Music Business Internships: Information for Students

Music Business Internships: Information for Students

Students in Music Business are required to complete internships during their program. Graduate (MA) students start to intern in their second semester, and eligible undergraduate (BM) students can intern as early as their sophomore year. Internships are an essential part of the Music Business Program because in addition to providing valuable hands-on experience that enhances our curriculum, students establish a network of professional contacts that may lead to permanent employment. Music Business students often intern for, and are mentored by, alumni of the program. 

Current internships include placements at technology and digital companies; publicity, branding, and marketing firms; music publishers; performance venues; music broadcasting organizations; music producers and music providers to film and television; record companies; talent management companies and booking agencies; and festival, venue, concert, and event promoters.

By prior arrangement, students may be able to intern in the summer semester outside of New York City, in the United States. Undergraduates who study abroad for a semester may be able to intern in their abroad locations through a third party (as elective credit, not fulfilling the program requirement). For more information on student internships, Music Business majors should refer to the Internship Manual for full details.

NYU undergraduate students who are juniors or seniors and not majoring in Music Business may apply to take a Music Business internship using this form, provided that they have taken the Business Structure of the Music Industry course (MPAMB-UE100). Graduate NYU students who are not Music Business and have completed one Music Business course may apply for an internship using this form.
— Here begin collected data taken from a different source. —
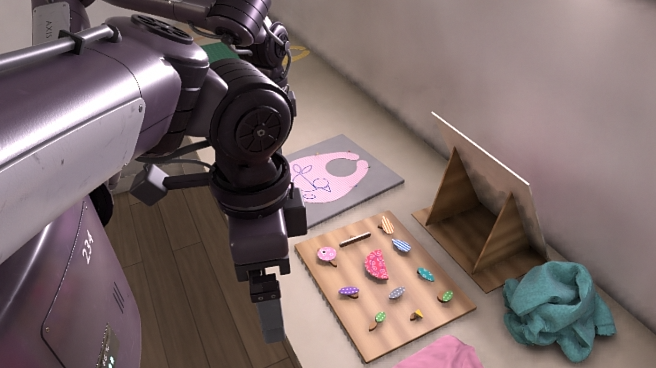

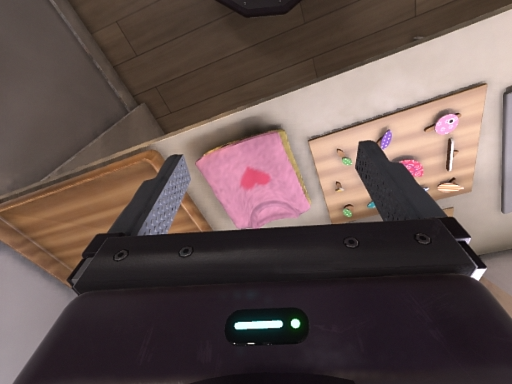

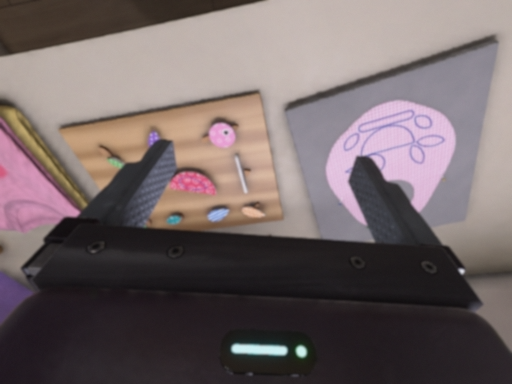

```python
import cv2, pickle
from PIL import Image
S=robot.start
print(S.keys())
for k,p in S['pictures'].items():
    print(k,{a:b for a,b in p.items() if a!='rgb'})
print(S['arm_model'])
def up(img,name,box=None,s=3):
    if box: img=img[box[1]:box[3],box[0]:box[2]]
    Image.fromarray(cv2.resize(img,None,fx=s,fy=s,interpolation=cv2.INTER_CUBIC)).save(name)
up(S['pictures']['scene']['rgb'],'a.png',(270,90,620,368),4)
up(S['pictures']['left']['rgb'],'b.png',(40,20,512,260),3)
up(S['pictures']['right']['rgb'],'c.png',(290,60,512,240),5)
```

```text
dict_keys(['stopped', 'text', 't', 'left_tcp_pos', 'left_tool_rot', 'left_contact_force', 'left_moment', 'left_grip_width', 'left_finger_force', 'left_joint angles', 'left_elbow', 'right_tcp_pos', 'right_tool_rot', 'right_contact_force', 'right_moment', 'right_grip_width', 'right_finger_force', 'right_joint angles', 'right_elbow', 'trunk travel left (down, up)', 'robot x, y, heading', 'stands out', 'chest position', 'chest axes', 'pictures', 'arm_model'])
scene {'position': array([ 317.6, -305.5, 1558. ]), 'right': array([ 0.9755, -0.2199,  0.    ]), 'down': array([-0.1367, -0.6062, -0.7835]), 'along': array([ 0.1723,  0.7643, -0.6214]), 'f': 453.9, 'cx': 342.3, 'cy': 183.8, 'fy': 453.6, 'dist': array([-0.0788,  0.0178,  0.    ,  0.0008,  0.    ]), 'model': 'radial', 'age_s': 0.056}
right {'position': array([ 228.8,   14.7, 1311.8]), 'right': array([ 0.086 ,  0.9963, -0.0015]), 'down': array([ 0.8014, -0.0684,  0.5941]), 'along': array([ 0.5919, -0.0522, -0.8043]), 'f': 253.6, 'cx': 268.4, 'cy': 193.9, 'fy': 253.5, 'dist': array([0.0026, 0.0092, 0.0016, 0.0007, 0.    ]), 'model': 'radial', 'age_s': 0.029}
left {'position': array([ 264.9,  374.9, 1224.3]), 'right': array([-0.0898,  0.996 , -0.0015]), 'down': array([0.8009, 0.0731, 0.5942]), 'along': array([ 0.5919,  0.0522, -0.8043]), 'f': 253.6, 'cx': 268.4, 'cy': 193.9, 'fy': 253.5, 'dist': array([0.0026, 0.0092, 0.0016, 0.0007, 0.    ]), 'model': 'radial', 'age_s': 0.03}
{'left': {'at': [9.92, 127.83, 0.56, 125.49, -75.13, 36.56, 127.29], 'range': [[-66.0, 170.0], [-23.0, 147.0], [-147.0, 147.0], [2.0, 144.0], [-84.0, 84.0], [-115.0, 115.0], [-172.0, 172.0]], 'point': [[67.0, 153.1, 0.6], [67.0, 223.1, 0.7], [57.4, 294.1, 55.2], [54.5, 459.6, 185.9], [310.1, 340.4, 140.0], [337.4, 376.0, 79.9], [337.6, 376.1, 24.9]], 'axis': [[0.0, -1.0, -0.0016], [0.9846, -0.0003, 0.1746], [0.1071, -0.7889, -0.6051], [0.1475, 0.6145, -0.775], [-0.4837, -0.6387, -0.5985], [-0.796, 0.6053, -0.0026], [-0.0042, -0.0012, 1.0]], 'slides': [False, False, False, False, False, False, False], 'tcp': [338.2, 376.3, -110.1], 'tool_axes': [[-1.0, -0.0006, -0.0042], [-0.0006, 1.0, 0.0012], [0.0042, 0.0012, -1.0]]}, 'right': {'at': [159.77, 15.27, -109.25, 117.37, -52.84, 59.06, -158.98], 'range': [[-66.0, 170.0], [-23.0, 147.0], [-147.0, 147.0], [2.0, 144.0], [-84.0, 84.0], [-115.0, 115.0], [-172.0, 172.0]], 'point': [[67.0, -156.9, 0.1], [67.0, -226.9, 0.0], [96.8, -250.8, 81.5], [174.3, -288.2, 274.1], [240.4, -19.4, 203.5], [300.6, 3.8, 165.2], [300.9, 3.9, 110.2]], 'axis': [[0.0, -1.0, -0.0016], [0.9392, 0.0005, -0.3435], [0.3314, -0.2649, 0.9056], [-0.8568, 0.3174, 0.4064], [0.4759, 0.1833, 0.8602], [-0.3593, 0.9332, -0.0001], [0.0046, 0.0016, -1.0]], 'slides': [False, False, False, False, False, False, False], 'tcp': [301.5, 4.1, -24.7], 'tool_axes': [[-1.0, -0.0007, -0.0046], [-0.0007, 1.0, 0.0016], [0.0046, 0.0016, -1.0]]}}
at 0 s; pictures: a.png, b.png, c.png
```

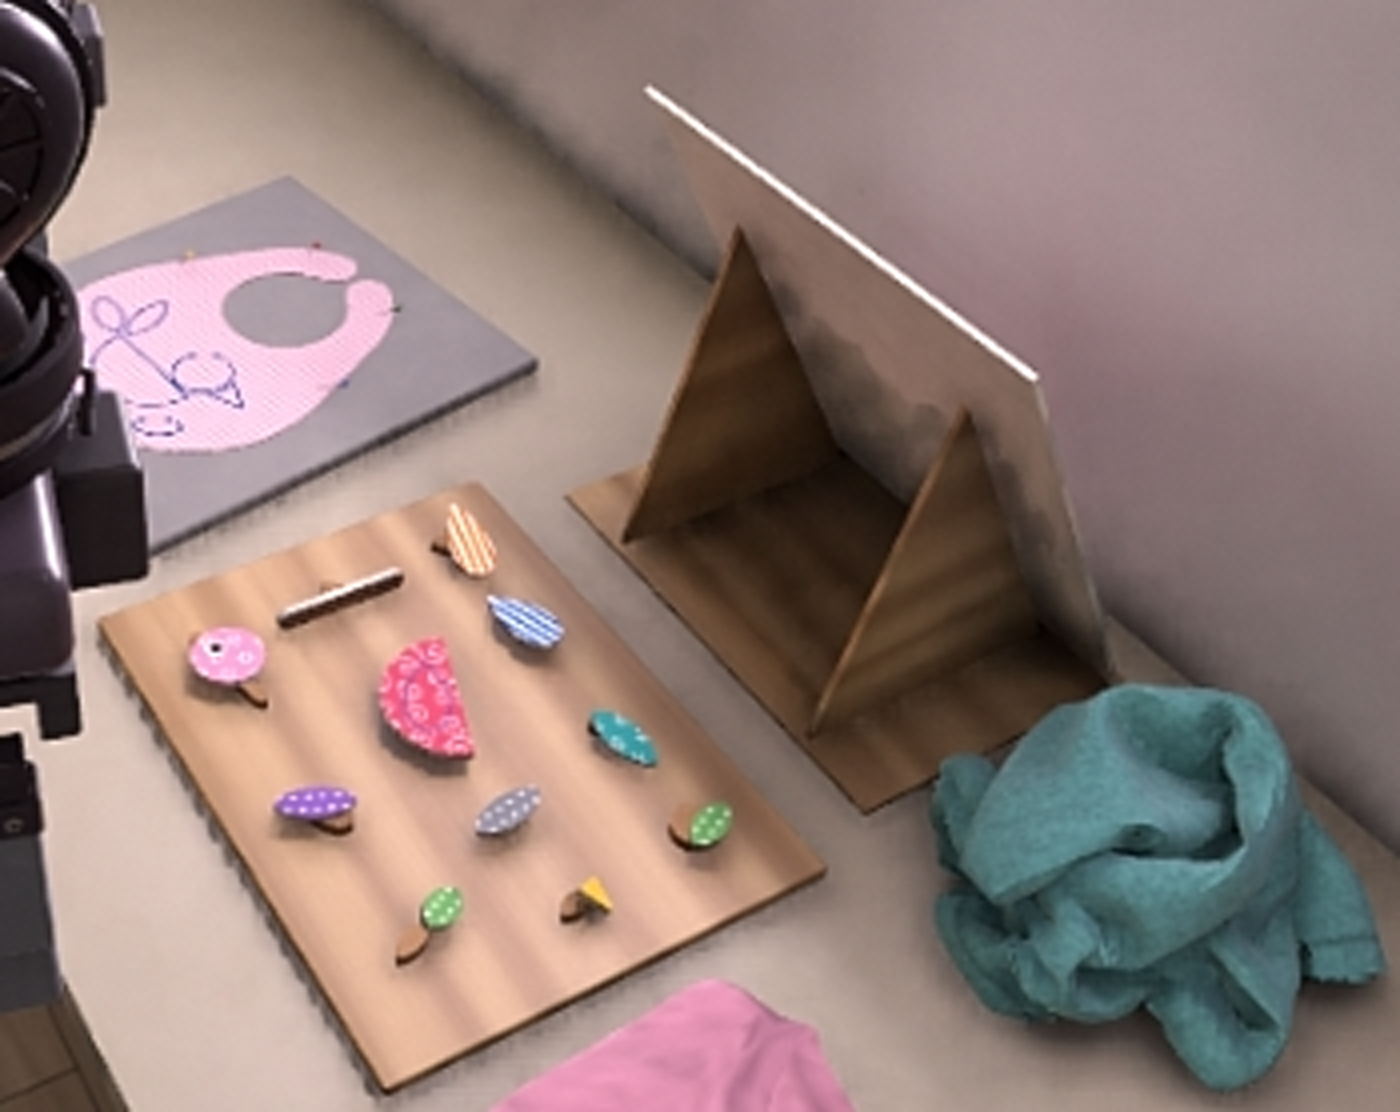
Our e-mail contact is Program Director Larry Miller

What NYU Steinhardt Music Business students are saying about their internship experiences:

  • “I gained knowledge through interaction and observation how a small indie label runs. Now I can take that knowledge and apply it to how I want to run my own label.”
  • “I got real life, hands-on experience in all aspects of the company. I've spoken with everyone from artists to managers to producers to lawyers and have been included in almost everything that has gone on around me.”
  • “The most rewarding aspect of my internship was to start working and realize I have learned a lot during my time in the Music Business Program. I felt at ease during office meetings and knew that I can contribute to the conversation and the work. I realized I know more than most people in the company about music business related issues.”
  • “The knowledge from my classes in Music Publishing, Music in the Media Business, Business Structure, and Music Theory were extremely applicable. My textbooks, including those from Artist Management and Management Science, were useful.”